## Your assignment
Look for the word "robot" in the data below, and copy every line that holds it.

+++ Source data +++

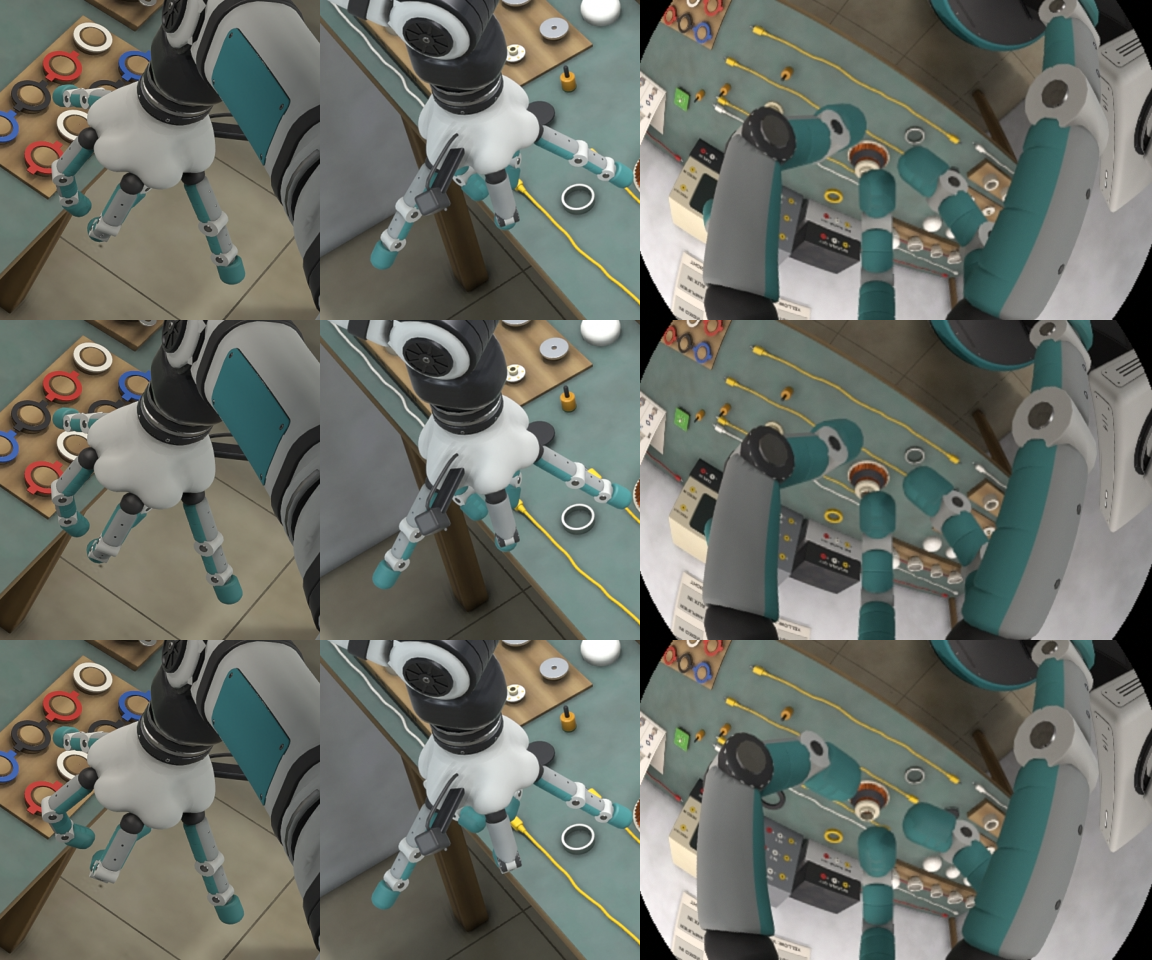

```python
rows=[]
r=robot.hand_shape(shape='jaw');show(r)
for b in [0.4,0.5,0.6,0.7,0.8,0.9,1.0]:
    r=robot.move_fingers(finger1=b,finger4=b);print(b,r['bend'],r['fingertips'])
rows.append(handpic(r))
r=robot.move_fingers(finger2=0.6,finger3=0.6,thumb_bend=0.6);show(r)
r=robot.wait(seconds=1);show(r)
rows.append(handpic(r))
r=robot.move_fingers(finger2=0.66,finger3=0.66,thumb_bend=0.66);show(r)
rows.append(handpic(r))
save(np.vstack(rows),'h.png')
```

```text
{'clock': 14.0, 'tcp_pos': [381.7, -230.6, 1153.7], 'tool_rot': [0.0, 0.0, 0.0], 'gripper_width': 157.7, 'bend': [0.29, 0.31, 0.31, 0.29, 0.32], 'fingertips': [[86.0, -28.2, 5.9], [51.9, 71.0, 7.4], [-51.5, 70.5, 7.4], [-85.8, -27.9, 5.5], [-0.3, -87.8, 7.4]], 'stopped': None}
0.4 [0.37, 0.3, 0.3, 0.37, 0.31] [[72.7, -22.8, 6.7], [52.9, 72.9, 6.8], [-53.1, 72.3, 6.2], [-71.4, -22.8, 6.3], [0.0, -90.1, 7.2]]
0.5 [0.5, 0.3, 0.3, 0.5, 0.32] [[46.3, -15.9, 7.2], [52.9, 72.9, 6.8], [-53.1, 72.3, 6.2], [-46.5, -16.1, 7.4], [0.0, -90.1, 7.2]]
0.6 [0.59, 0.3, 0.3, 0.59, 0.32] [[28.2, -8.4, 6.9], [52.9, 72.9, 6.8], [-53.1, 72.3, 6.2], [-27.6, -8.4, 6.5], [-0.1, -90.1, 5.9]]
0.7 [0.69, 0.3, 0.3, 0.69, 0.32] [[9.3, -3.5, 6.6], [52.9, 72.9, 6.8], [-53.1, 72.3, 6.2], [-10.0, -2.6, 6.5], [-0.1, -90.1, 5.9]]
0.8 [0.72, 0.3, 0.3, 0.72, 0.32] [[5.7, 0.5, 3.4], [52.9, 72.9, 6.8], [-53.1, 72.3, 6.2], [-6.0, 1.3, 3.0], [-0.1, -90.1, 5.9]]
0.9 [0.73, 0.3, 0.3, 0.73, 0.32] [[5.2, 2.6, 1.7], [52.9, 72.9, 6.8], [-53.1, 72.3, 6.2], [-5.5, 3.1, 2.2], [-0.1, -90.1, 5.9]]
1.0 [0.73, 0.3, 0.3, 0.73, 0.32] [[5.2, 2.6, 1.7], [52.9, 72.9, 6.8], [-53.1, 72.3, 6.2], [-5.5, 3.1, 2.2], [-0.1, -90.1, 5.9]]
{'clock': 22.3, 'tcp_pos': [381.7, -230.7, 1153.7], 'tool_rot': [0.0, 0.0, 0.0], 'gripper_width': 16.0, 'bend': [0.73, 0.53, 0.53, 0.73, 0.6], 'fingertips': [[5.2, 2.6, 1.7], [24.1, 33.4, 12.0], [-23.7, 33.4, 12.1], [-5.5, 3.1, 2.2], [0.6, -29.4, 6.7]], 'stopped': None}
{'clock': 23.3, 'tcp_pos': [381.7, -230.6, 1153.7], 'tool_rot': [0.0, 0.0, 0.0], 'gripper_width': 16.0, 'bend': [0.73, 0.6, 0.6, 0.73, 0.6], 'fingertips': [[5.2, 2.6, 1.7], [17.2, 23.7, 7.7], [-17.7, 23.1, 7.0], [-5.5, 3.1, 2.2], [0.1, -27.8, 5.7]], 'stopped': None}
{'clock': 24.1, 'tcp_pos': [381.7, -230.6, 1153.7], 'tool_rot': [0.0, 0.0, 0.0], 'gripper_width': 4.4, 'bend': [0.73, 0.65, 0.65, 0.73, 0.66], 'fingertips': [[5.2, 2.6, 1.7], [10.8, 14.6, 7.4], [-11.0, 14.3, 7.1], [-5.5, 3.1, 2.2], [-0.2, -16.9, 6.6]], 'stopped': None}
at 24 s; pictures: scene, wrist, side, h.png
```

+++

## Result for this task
r=robot.hand_shape(shape='jaw');show(r)
    r=robot.move_fingers(finger1=b,finger4=b);print(b,r['bend'],r['fingertips'])
r=robot.move_fingers(finger2=0.6,finger3=0.6,thumb_bend=0.6);show(r)
r=robot.wait(seconds=1);show(r)
r=robot.move_fingers(finger2=0.66,finger3=0.66,thumb_bend=0.66);show(r)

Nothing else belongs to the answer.